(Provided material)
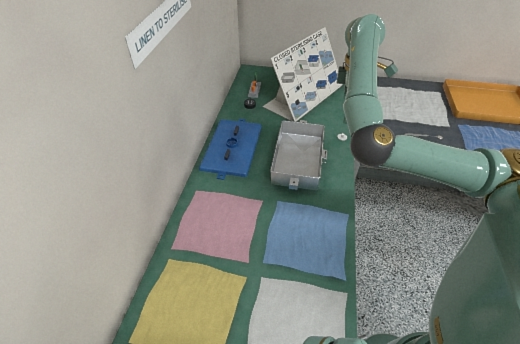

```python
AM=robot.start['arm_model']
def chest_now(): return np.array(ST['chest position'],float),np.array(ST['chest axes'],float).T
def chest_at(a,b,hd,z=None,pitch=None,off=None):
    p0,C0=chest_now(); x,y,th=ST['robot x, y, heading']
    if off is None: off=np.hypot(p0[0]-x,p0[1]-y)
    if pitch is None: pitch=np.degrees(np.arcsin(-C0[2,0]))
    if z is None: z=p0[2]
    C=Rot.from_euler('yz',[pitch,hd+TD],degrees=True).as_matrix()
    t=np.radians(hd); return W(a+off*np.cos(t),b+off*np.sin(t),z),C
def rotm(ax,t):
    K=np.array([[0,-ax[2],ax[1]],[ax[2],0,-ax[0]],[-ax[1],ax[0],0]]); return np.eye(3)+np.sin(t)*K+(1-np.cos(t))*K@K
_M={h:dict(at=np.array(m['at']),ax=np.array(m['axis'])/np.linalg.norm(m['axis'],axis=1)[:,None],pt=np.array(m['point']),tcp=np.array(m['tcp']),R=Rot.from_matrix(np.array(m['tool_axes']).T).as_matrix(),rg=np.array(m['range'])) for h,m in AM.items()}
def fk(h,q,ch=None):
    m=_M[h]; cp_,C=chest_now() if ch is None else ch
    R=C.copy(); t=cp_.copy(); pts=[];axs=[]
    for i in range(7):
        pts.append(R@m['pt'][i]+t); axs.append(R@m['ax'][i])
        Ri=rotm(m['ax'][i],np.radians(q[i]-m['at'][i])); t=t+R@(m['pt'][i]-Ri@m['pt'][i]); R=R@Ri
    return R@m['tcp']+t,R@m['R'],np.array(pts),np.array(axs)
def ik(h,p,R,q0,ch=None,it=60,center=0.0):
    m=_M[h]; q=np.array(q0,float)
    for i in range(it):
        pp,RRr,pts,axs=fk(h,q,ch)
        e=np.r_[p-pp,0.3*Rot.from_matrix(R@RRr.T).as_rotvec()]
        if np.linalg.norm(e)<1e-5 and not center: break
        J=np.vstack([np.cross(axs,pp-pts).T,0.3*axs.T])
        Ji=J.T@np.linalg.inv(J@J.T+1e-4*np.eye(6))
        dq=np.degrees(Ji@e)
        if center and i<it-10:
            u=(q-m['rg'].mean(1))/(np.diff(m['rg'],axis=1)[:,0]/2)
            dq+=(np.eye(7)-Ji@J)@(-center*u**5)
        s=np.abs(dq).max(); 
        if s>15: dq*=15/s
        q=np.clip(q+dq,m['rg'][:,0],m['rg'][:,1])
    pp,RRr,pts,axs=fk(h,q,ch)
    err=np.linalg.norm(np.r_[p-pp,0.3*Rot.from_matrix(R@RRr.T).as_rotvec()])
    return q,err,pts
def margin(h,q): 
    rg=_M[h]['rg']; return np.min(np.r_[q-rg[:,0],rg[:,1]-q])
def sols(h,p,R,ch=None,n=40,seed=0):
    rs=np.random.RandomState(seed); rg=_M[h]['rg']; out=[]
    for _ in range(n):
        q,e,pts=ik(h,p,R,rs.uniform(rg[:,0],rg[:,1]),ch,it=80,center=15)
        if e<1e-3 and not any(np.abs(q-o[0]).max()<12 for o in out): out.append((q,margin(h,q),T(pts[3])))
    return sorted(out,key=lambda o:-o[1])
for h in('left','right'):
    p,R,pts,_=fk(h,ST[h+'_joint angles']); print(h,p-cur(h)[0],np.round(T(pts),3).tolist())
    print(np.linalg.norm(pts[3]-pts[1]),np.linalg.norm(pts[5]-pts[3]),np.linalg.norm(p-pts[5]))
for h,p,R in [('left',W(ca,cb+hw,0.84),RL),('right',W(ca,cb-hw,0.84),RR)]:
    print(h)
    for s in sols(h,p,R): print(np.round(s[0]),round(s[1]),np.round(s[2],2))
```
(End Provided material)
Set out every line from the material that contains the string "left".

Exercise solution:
for h in('left','right'):
for h,p,R in [('left',W(ca,cb+hw,0.84),RL),('right',W(ca,cb-hw,0.84),RR)]:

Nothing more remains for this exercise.